CourtAlabama Supreme Court

W. Stancil Starnes, Randal H. Sellers, and Laura Howard Peck, of Starnes & Atchison, Birmingham, for appellant/cross-appellee.

Stephen D. Heninger and S. Greg Burge, of Heninger, Burge and Vargo, Birmingham, for appellees/cross-appellants.

HOUSTON, Justice:

On July 27, 1981, Sandra McGee gave birth by cesarean section to a son, Bentley, who suffers from cerebral palsy. Thereafter, Bentley's parents, Mark and Sandra McGee, brought suit on his behalf against Dr. Charles Bradford, who performed the cesarean section, and Jackson County Hospital, alleging that they negligently departed from the appropriate standard of care and thereby proximately caused Bentley's injuries. At trial, a jury heard testimony from several witnesses, including Dr. Bradford and four experts, and returned a verdict for the McGees, awarding them $950,000 in compensatory damages. Dr. Bradford and Jackson County Hospital moved for J.N.O.V. or, in the alternative, for a new trial. The trial court granted the hospital's J.N.O.V. motion, and Dr. Bradford's new trial motion, but denied Dr. Bradford's J.N.O.V. Dr. Bradford appeals from the denial of his J.N.O.V. motion, and the McGees cross-appeal from the granting of the new trial motion. 1 For the reasons discussed below, we affirm the rulings on both motions and remand this cause for a new trial as to the claims against Dr. Bradford.

I. New Trial

After hearing testimony from several jurors, the trial court granted Bradford's motion for new trial on the following grounds:

"1. [P]robable prejudice to the defendant caused by jurors making inaccurate answers to questions propounded on voir dire examination.

"2. [P]robable prejudice to the defendant caused by jurors failing to respond to questions propounded on voir dire examination.

"3. [P]rejudice [to] the defendant [due to the court's] failing to sustain timely objection to improper remarks of counsel in closing argument and in failing to give curative instructions."

The trial court considered several instances of jurors' incomplete responses to voir dire questions and one instance of improper remarks during closing as grounds for granting a new trial; we find that at least two of these grounds--namely, Mr. David Woodall's and Mrs. Francis Little's failure to respond to material questions on voir dire--clearly support the trial court's finding of probable prejudice; and, therefore, we affirm.

During voir dire, Bradford's counsel asked the jury venire, including Mr. David Woodall, who became a juror in the case, whether any of them knew members of the Potter or McGee families. (Sandra McGee's maiden name was Potter.) No prospective juror responded to this question. During the hearing to consider the motion for new trial, Mr. Woodall testified that his sister, Alice Potter, is the aunt of Sandra McGee by marriage. He testified that Mrs. Potter had visited the trial at least twice and had had contact with him and his wife one night during the trial. Throughout the trial, Bradford's counsel was not aware of juror Woodall's relationship with Sandra McGee.

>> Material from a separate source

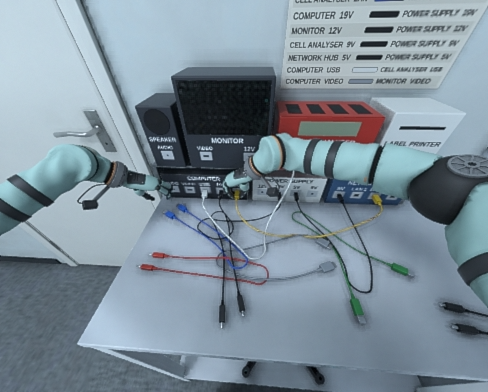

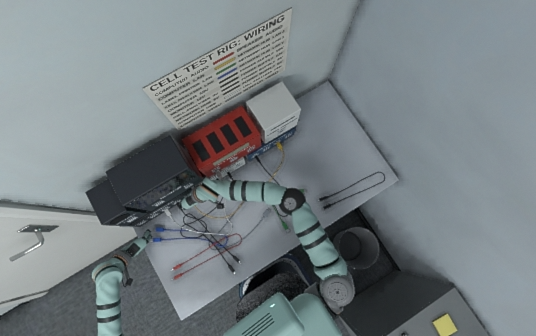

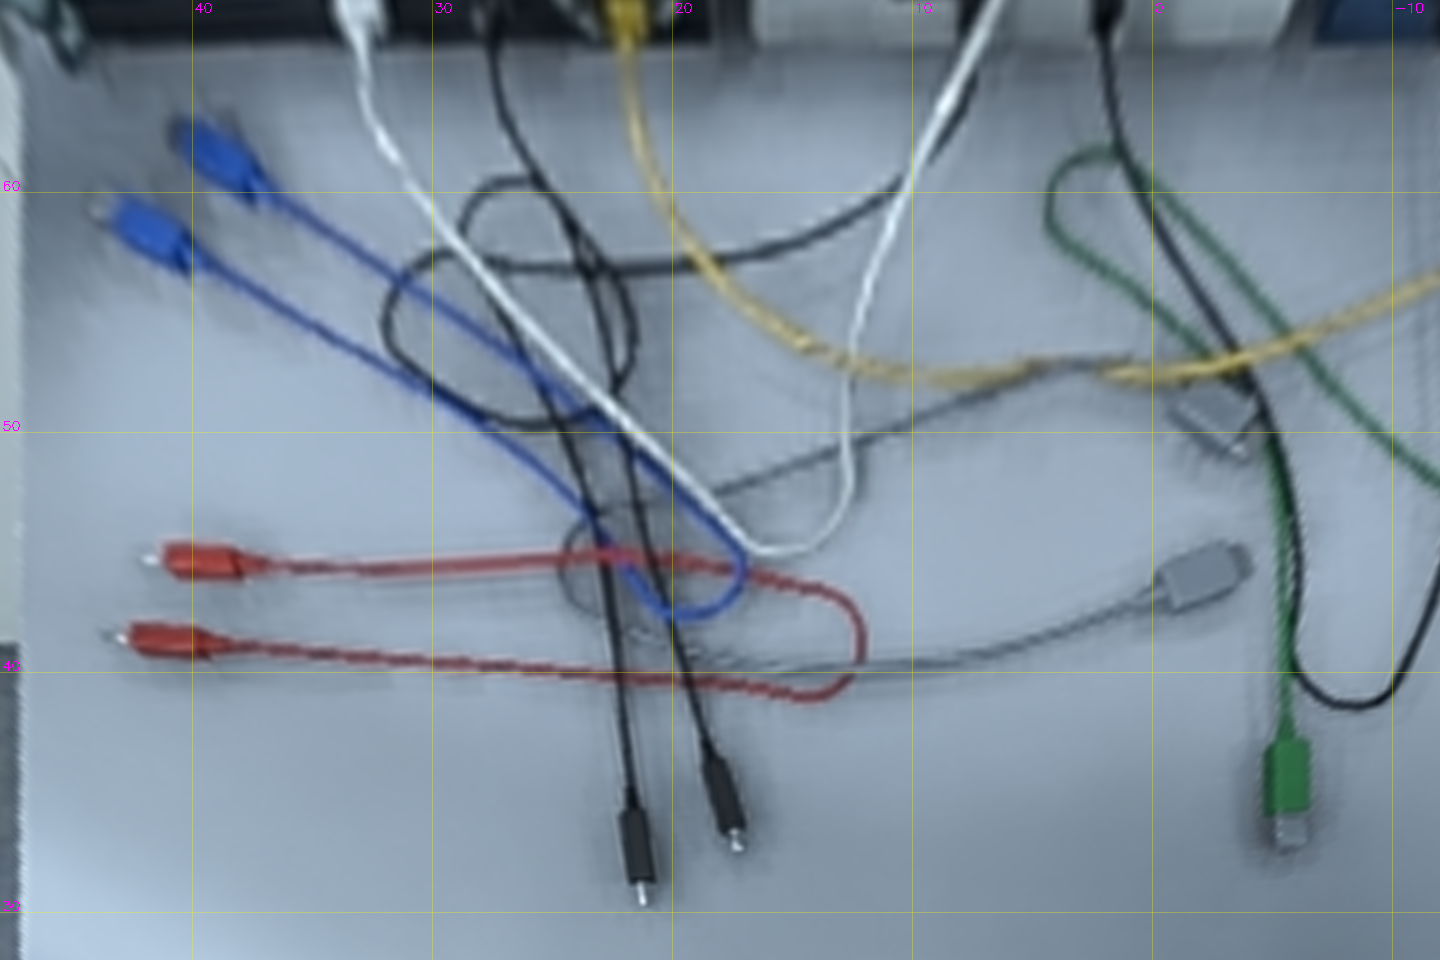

Bradford's counsel also asked the jury venire whether any of them had a family member who suffered from a disability. Francis Little, who became a juror, did not respond to this question. During the post-trial hearing, however, Mrs. Little testified that her son had been seriously injured in an automobile accident and had suffered brain damage. Her son had been convalescing at her home prior to the trial. During the trial, she had in her possession photographs of her son's accident; and, on one occasion, she approached plaintiff's counsel to discuss the possibility of filing suit against the driver who had hit her son. Plaintiff's counsel refused to discuss this matter with her during the trial. After the jury returned a verdict, she approached plaintiff's counsel again and asked him to represent her son.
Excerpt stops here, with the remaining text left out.